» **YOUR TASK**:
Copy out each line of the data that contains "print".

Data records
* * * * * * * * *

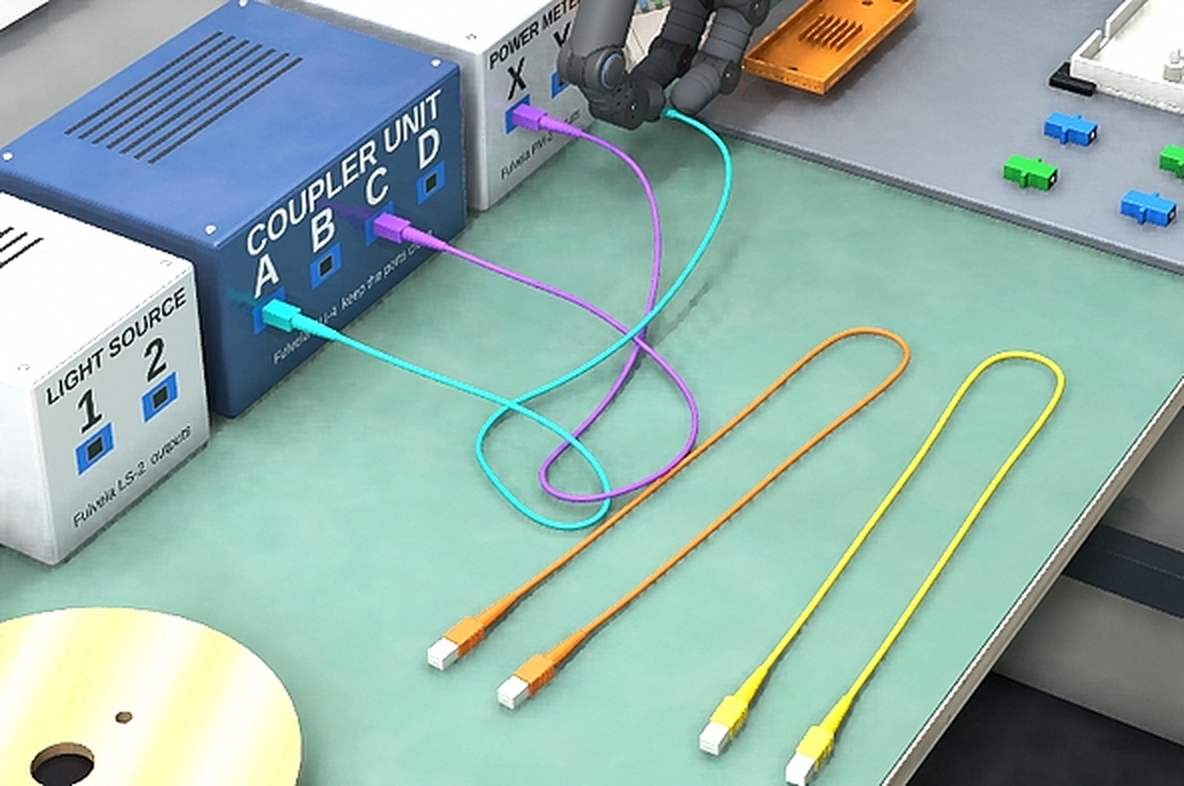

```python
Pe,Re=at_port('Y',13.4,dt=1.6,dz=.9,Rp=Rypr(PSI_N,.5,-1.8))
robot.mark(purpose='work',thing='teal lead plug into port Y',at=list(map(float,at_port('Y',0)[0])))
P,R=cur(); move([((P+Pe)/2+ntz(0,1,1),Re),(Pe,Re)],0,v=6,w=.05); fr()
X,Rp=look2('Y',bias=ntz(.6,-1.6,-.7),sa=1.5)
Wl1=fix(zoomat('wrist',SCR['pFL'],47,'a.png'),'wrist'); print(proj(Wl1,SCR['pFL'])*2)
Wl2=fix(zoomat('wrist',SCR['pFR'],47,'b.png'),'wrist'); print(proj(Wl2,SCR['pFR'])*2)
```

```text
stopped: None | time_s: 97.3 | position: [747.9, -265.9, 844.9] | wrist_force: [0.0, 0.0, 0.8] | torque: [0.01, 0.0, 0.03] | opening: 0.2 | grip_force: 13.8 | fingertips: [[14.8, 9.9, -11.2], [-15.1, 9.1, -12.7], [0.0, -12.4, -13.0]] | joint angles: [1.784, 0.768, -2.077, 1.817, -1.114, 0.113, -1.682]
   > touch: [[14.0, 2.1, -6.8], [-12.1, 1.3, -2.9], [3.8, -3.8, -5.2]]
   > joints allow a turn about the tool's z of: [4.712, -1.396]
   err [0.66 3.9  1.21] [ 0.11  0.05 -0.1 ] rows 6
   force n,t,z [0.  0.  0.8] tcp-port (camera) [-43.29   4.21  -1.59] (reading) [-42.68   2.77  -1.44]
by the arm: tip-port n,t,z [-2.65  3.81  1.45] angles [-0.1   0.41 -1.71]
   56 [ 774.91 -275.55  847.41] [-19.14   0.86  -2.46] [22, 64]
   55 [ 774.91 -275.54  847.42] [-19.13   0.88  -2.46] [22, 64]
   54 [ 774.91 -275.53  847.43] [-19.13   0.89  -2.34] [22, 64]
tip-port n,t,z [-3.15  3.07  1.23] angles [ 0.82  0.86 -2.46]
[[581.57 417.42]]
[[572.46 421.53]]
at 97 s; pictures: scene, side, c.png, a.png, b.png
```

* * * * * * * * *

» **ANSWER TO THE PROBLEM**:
Wl1=fix(zoomat('wrist',SCR['pFL'],47,'a.png'),'wrist'); print(proj(Wl1,SCR['pFL'])*2)
Wl2=fix(zoomat('wrist',SCR['pFR'],47,'b.png'),'wrist'); print(proj(Wl2,SCR['pFR'])*2)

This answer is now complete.